A temática de Alberto Torres era bem ampla, porquanto a natureza do problema
que se propunha estudar também o era. Consciente da importância do processo
diferenciado de formação das sociedades que haviam sido colônias as estudou com
profundidade; criticou as teorias raciais e eugênicas da sua época, e não deixou passar
em branco as mudanças modernizantes que estas sociedades estavam sofrendo, o que
alterava as condições políticas destas. Sendo um arguto sociólogo e um competente
jurista, percebeu que a solução de parte dos problemas exigiria uma nova constituição.
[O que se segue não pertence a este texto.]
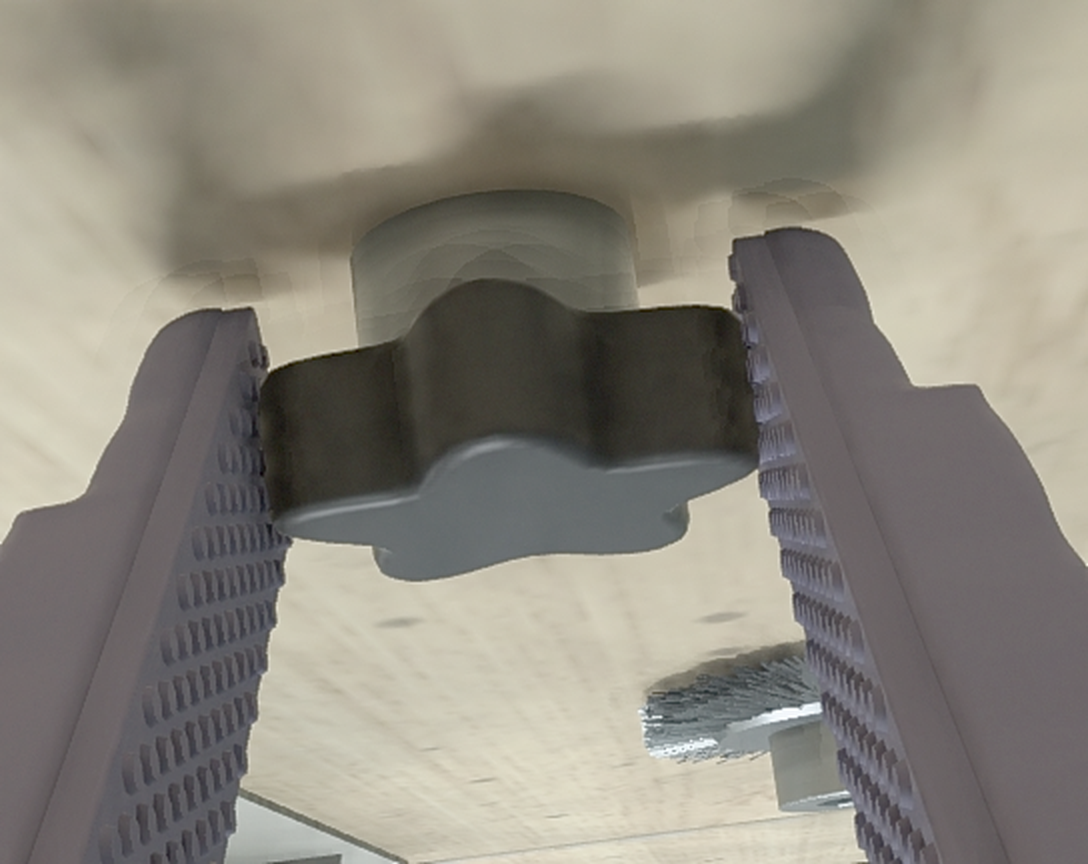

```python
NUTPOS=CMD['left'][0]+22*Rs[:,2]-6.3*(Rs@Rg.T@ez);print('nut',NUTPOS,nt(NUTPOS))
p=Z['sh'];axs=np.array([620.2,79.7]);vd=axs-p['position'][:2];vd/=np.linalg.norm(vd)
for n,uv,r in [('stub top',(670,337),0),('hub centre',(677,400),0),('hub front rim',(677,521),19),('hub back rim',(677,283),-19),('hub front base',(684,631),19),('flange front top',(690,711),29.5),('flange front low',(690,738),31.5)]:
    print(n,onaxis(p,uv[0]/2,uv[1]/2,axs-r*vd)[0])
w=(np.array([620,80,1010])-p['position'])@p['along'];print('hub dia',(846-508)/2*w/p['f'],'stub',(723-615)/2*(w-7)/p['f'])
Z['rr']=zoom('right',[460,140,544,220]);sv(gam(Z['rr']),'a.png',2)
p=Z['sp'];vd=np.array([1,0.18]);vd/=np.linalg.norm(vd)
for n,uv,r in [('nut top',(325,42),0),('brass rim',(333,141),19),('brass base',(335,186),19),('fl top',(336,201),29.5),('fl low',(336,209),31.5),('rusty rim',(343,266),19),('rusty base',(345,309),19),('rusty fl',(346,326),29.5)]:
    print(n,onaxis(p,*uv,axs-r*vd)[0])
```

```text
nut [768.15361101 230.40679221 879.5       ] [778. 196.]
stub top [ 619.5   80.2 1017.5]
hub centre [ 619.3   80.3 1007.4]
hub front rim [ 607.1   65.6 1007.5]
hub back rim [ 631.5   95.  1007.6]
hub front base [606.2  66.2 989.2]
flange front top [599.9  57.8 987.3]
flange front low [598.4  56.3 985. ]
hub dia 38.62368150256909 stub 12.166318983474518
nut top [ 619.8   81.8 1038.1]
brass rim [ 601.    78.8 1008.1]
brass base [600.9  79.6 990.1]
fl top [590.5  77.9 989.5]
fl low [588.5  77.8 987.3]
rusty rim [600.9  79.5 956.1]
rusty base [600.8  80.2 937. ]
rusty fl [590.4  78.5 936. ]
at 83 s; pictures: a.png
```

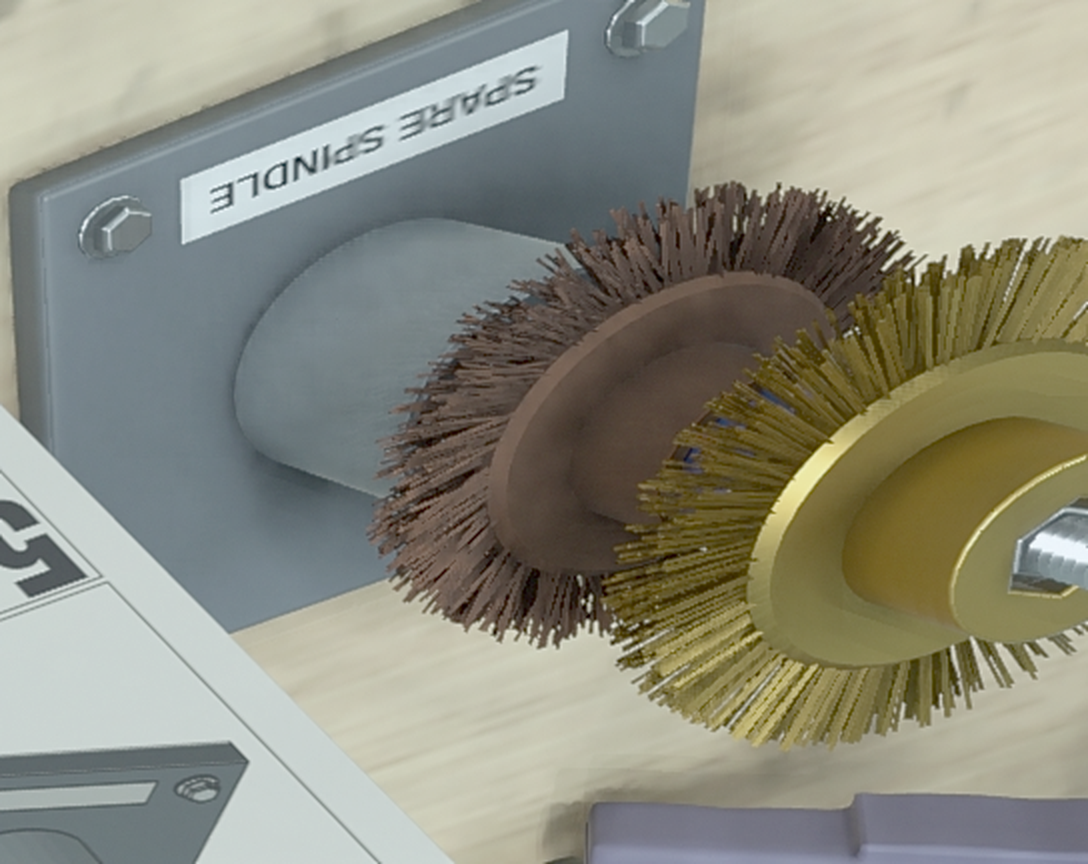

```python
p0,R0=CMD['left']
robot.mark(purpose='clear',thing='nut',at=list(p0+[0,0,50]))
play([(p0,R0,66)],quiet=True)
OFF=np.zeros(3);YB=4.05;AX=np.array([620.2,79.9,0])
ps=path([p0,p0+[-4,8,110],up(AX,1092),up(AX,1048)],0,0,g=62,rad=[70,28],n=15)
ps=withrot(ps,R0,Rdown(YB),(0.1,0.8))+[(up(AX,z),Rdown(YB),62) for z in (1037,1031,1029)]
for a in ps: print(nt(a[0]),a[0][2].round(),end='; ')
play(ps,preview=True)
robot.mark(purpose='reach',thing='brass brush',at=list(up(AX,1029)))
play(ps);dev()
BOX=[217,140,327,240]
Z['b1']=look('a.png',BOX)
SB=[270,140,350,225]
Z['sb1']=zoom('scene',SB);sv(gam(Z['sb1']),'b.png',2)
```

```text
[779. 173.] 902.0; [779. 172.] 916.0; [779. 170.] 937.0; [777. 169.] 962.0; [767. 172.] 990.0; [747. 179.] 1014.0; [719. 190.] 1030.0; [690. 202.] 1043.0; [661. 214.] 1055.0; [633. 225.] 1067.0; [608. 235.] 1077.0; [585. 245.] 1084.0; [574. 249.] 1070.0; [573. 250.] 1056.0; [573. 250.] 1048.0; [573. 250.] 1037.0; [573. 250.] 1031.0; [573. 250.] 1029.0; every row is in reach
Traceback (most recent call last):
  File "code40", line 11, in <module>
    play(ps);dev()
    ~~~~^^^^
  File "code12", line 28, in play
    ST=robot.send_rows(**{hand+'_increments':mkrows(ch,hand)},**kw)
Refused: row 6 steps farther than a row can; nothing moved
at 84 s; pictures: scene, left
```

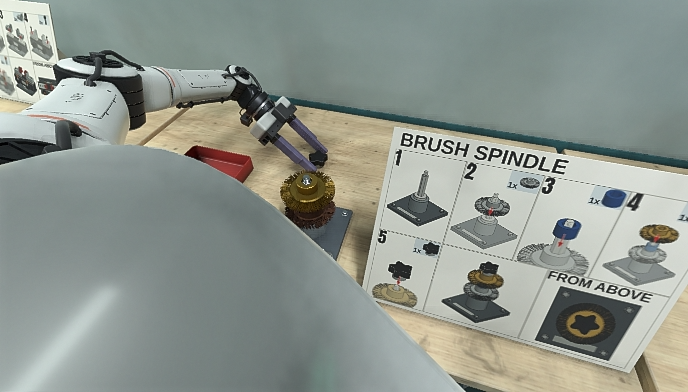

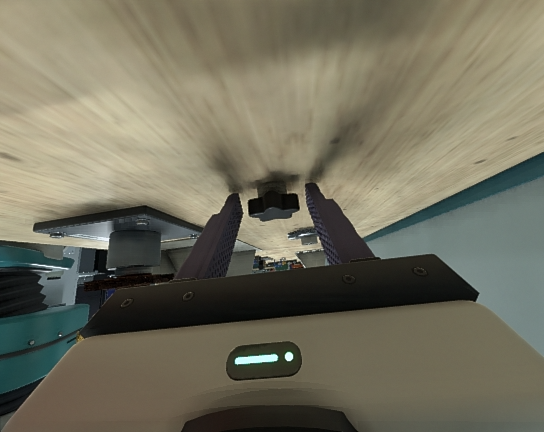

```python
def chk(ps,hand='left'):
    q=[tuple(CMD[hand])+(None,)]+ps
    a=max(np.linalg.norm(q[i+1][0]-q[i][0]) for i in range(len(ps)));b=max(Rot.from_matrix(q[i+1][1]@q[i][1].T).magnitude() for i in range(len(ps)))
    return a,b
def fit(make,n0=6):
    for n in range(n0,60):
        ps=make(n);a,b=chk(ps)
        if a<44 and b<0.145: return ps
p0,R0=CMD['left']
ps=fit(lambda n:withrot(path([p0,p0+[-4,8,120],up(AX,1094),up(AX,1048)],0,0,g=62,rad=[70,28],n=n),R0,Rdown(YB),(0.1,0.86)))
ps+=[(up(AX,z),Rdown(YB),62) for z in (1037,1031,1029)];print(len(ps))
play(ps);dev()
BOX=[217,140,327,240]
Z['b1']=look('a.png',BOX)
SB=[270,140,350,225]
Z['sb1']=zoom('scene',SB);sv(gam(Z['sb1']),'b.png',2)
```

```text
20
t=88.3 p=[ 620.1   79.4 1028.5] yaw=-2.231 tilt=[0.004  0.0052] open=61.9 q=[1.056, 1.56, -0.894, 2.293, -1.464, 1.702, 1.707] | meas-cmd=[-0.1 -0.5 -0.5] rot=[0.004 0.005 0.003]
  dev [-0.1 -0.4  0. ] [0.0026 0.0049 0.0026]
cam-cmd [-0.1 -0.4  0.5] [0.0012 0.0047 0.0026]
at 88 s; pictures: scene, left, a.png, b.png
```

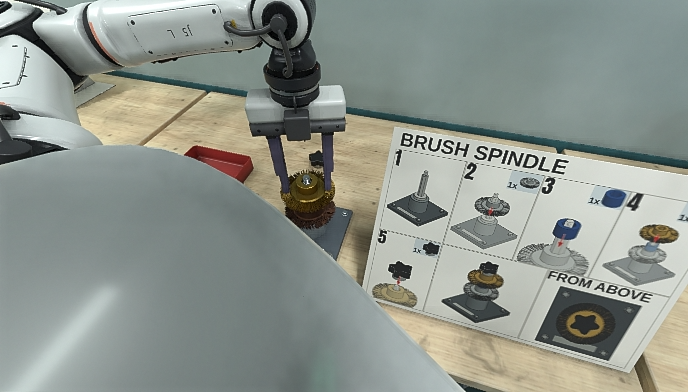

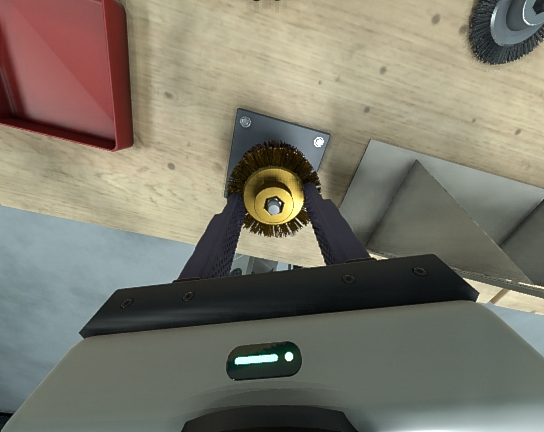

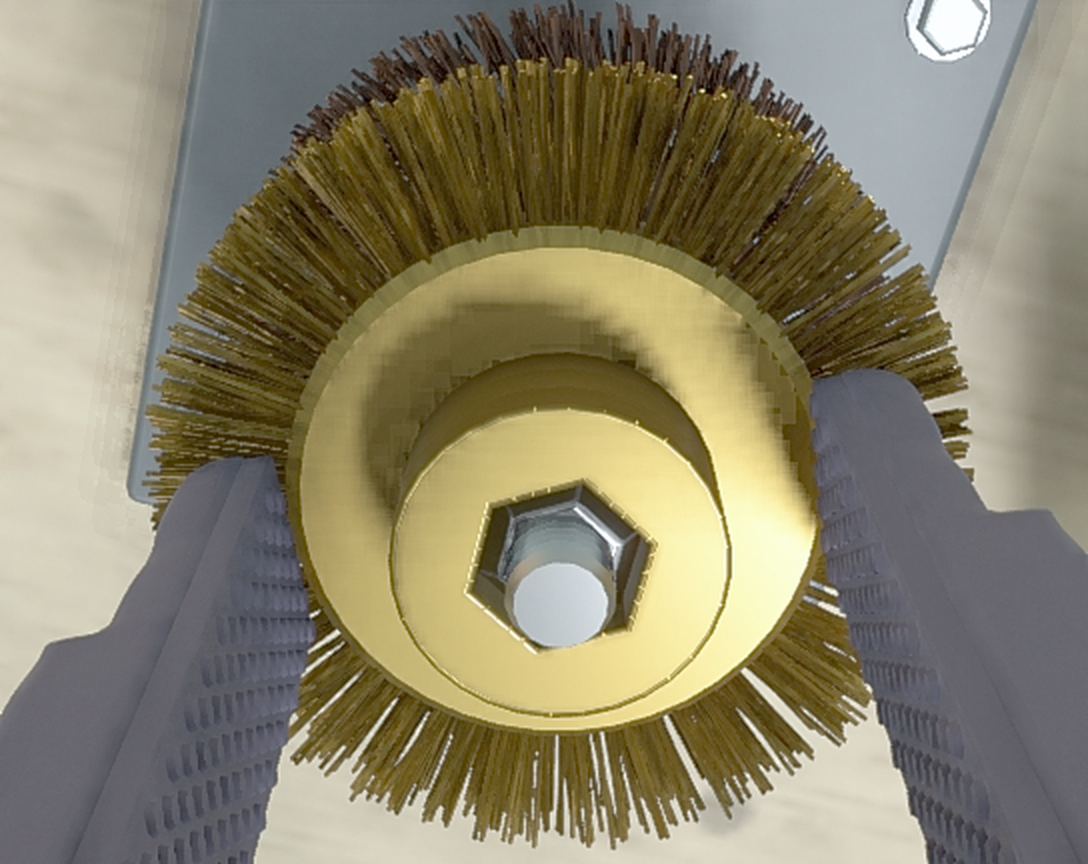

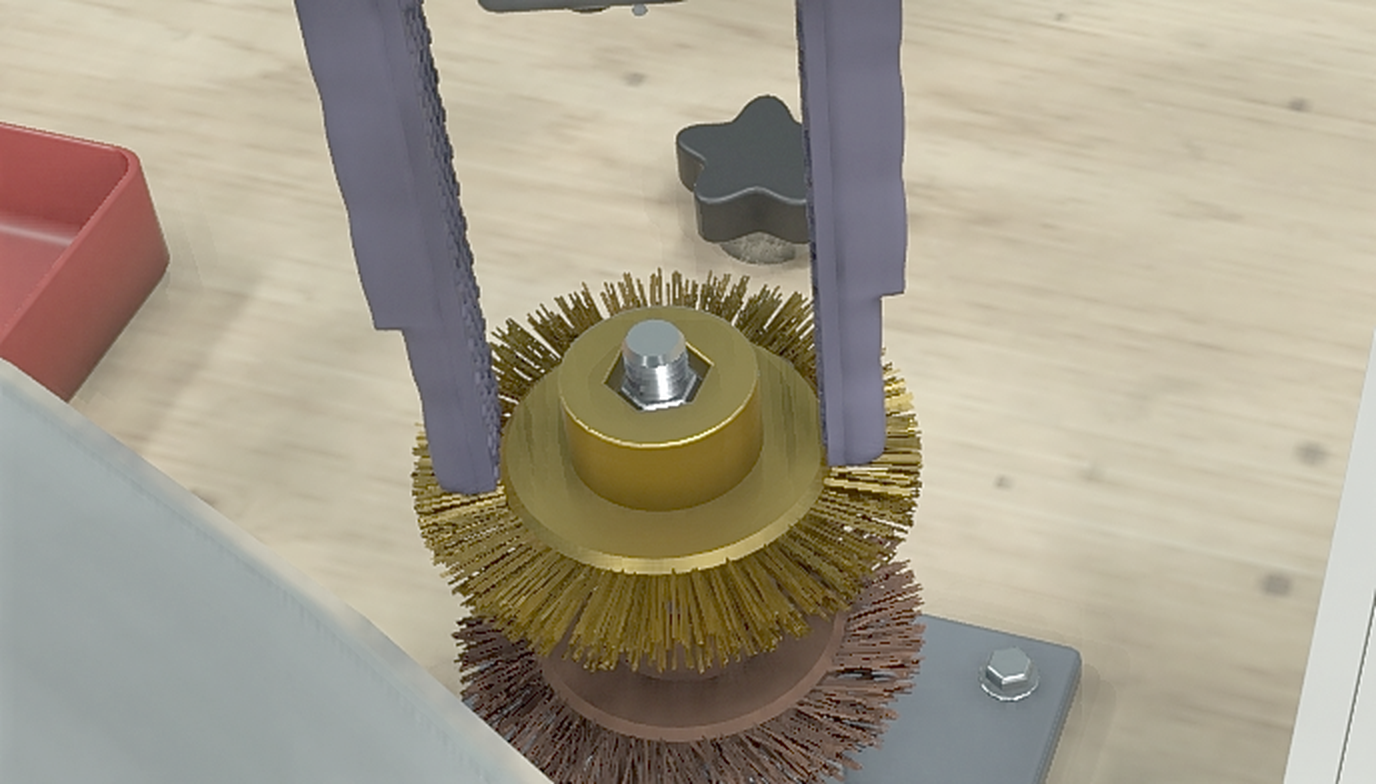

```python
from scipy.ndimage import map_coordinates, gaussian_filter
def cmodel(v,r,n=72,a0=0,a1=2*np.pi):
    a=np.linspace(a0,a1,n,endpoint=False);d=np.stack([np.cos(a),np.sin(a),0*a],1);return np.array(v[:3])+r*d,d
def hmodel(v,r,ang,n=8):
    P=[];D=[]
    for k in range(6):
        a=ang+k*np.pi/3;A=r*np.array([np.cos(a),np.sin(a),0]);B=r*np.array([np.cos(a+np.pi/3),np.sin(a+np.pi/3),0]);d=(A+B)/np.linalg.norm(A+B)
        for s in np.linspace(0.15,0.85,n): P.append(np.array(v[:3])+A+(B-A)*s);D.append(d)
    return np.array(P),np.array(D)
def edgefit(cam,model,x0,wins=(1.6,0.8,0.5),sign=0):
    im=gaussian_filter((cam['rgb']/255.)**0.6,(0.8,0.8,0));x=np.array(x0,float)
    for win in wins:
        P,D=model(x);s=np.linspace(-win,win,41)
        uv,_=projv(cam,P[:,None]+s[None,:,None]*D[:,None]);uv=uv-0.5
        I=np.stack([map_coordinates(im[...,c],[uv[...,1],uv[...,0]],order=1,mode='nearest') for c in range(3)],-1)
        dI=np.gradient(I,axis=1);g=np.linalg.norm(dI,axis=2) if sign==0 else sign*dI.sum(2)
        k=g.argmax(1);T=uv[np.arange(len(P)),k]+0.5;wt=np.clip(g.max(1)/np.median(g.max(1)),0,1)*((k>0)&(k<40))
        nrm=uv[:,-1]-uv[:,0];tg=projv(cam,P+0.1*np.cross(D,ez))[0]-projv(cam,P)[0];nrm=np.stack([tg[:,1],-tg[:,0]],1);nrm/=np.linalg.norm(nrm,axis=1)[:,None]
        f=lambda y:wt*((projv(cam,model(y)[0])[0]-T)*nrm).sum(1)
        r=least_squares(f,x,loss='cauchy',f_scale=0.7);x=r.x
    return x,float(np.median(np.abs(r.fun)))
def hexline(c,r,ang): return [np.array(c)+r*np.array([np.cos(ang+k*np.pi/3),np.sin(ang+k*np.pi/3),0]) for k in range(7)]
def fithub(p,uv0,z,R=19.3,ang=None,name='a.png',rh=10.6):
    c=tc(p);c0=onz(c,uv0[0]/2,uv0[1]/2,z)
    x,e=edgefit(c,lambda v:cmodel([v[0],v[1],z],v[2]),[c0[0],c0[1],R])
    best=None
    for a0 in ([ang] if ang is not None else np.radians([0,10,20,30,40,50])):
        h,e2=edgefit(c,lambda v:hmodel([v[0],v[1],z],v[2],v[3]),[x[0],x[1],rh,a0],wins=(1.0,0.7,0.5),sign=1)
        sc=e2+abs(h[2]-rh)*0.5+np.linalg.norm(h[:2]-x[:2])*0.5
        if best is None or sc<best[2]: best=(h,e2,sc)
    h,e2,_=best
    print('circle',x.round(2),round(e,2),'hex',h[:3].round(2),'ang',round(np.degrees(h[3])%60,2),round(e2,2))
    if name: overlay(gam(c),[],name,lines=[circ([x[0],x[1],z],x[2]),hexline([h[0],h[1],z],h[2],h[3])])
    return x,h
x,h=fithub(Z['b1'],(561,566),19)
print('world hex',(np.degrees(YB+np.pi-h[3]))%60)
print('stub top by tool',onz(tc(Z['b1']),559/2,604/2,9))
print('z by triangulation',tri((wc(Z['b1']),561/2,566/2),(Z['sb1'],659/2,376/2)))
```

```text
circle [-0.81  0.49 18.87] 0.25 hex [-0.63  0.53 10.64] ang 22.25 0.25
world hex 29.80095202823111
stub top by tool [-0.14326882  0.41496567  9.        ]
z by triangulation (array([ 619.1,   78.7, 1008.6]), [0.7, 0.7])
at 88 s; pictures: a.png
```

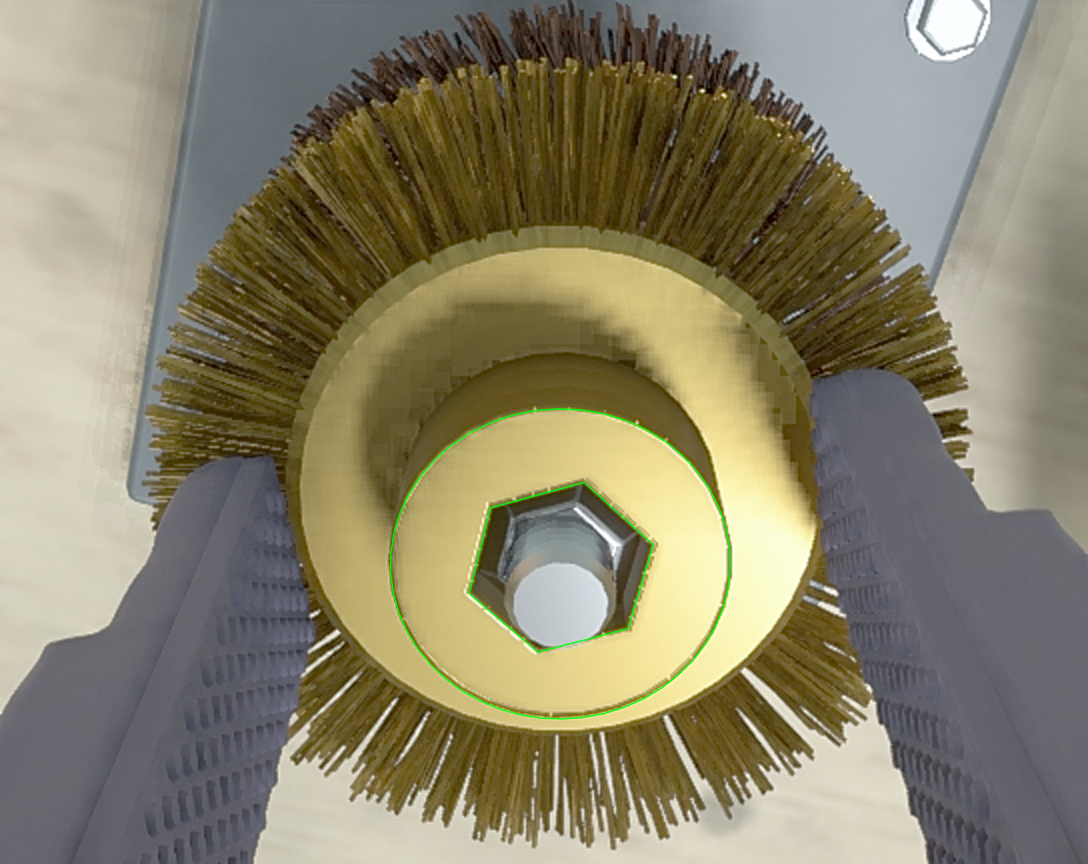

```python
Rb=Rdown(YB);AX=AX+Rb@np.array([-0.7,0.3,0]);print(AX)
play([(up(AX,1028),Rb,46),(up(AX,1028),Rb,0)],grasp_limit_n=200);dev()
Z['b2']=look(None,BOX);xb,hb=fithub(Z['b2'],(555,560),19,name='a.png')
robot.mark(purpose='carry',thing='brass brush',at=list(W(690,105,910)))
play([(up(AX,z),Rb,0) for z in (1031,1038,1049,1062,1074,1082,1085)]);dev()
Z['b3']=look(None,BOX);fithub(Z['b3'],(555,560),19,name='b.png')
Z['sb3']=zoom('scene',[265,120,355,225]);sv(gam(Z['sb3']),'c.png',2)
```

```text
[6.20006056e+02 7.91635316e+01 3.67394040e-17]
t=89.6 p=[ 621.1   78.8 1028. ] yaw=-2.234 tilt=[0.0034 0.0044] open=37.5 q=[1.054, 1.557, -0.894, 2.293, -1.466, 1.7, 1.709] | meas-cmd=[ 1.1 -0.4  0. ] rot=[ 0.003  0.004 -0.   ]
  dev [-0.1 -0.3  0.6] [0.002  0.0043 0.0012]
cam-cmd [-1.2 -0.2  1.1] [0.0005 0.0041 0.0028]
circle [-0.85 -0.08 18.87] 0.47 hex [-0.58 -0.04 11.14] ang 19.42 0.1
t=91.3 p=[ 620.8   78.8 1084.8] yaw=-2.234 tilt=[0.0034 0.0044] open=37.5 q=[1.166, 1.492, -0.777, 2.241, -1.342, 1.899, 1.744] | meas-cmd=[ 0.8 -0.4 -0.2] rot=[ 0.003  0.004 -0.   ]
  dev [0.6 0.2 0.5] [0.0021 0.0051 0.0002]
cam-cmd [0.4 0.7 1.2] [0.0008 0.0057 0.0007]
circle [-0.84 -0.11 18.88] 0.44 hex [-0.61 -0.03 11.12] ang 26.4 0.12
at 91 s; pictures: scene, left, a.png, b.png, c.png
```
A convergência das ideias conservacionistas dos cientistas brasileiros, entre os
quais se destacavam os botânicos, e do nacionalismo de Alberto Torres se deu na
necessidade de manter a independência da nação. Para tanto, em pensamento, ambos
concordavam que havia necessidade de cuidar com atenção de “os órgãos vitais da
nacionalidade, entre eles seus principais recursos”. Podemos perceber nesta expressão
a linha de pensamento que considerava o meio-ambiente não como um aspecto a ser
mantido exclusivamente para contemplação, no melhor sentido do romantismo alemão,
mas sim como um recurso econômico, não, porém, exclusivamente. A conjunção de
interesses, de ideais e de pensamentos nacionalistas e conservacionistas gerou o
movimento ambientalista brasileiro. Na sua origem, então, o movimento ambientalista
brasileiro não se caracterizava por nenhuma atitude extremista, como se apresenta
atualmente, produzindo violência de todos os tipos, desonestidade intelectual,
perturbação social e desvios econômicos sob a falsa bandeira de um desenvolvimento
que tem por base uma suposta sustentabilidade. Sabemos que os movimentos surgem de
diversos pontos e em diversos momentos, e na medida em que se constroem os nexos
entre as ideias e interesses de cada grupo é que o movimento emerge. No inicio sempre
reina a informalidade, todavia, momento chega em que se manifesta a necessidade de
formalização do conjunto. Assim, em 1958, o Rio de Janeiro viu nascer a primeira
entidade ambientalista brasileira que conseguiu marcar sua identidade e presença em
nível nacional, a Fundação Brasileira para a Conservação da Natureza (FBCN).
Tal fato desfaz a ideia equivocada, segundo a qual o ambientalismo seria assunto
promovido exclusivamente por globalistas, comunistas, esquerdistas de forma geral.
Sendo o meio-ambiente natural necessário a sobrevivência com dignidade das
populações, excluídos os seus sentidos extremistas aplicados por certas aquelas corrente
políticas citadas, e trazendo a claridade a raiz nacionalista do ambientalismo brasileiro,
é perfeitamente compreensível a importância de todos se interessarem por este tema.